By MARTIN PEERS
Is Sprint finally picking up speed?
This week's government court challenge to the AT&T purchase of T-Mobile was a huge victory for the long-embattled wireless carrier, Sprint Nextel. Sprint CEO Dan Hesse was the most vocal opponent of the deal, which could have made life very difficult.
If the deal had gone ahead, Sprint would have been a distant No. 3 battling two behemoths. Based on June 30 numbers, its 52 million subscribers would be dwarfed by AT&T/T-Mobile's combined 132 million and Verizon Wireless, with 106 million. In an industry where scale is everything, Sprint would have been permanently hobbled. No surprise, then, that Sprint shares are up 9% this week.
Sprint still faces near-term problems. With a costly upgrade of its network underway, free cash flow remains relatively weak and debt-refinancing needs loom. Sprint's already-weak profit margins will likely suffer next year as it starts to offer, and subsidize, Apple's iPhone.

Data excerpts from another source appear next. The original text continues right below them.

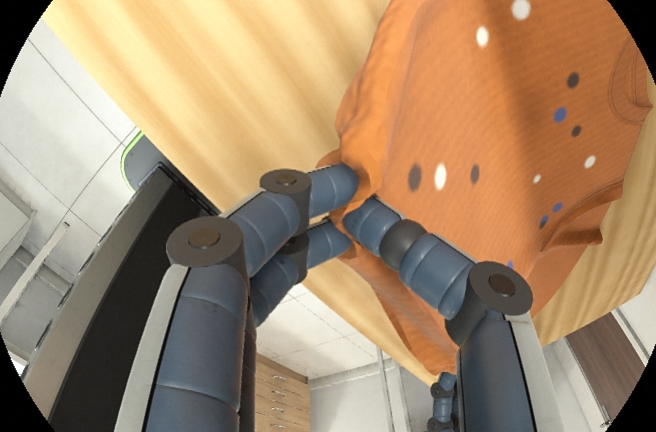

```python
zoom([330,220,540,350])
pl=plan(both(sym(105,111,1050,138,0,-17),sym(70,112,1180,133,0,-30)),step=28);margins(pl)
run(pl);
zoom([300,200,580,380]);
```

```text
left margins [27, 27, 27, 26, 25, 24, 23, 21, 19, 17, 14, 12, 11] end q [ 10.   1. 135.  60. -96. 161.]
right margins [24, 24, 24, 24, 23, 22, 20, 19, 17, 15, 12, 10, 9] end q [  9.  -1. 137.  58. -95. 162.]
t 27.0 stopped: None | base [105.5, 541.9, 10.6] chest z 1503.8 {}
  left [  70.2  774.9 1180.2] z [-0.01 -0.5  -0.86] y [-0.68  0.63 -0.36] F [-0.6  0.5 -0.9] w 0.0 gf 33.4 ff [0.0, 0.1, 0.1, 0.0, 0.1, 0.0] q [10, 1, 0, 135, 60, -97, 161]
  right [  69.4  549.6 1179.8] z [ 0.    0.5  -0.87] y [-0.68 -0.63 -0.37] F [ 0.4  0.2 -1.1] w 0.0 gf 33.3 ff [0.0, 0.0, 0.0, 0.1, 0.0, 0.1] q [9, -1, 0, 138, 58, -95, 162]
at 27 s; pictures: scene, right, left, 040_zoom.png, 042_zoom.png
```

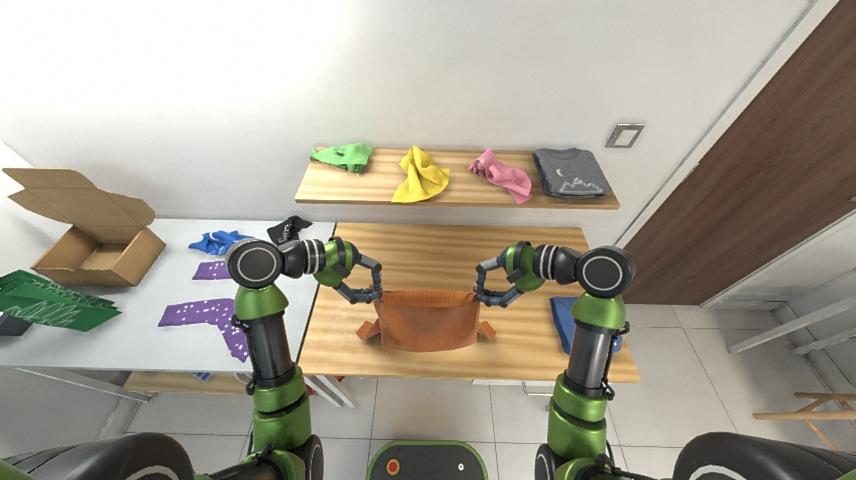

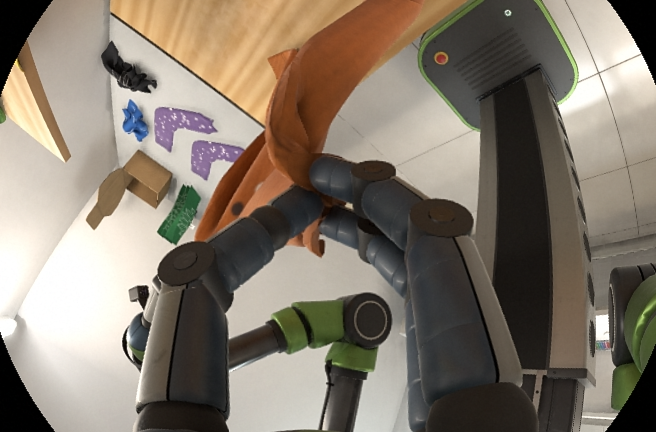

In addition, the end of the AT&T/T-Mobile deal might cost it some options. One potential partner for Sprint is a group of cable-TV operators that hold valuable wireless spectrum. The cable group may now choose to hold off doing a deal, waiting to see whether T-Mobile stays unhitched. Its spectrum fits better with T-Mobile's.
But investors who focus on these negatives are missing a longer-term opportunity. The network upgrade already underway should lift Sprint's profit margins—based on earnings before interest, taxes, depreciation and amortization—by 10 percentage points over the next few years, Credit Suisse analyst Jonathan Chaplin estimates. That is because it eliminates Sprint's biggest problem: having to operate two separate wireless networks, including one it acquired when it bought Nextel.
Because the technologies aren't compatible, Sprint has had to operate far more cell sites than bigger rivals: 68,000, compared with Verizon's 46,000. Mr. Chaplin estimates Sprint's cost $5,000 a month each to operate. Sprint will shutter about 20,000 cell sites as a result of the upgrade.
The profit improvement will also come from elimination of an estimated $1 billion in payments made to Verizon to cover customer use of its network in areas where Sprint's main service has poor cell coverage. Applying these cost savings to this year's estimated Ebitda would put Sprint on a multiple of 3.2 times, says Credit Suisse, compared with AT&T at 5.3 and Verizon Communications at 4.1.
And Sprint has strategic options to boost scale through possible partnerships, even beyond the cable operators. It could even try to buy T-Mobile itself. The government's opposition to AT&T doesn't mean a Sprint/T-Mobile deal couldn't get through, says Andrew Lipman, head of the telecom group at Bingham McCutchen. Indeed, one possible argument is that three strong competitors are better for a market than two dominant companies and two laggards.
The long distance investor should keep Sprint in mind.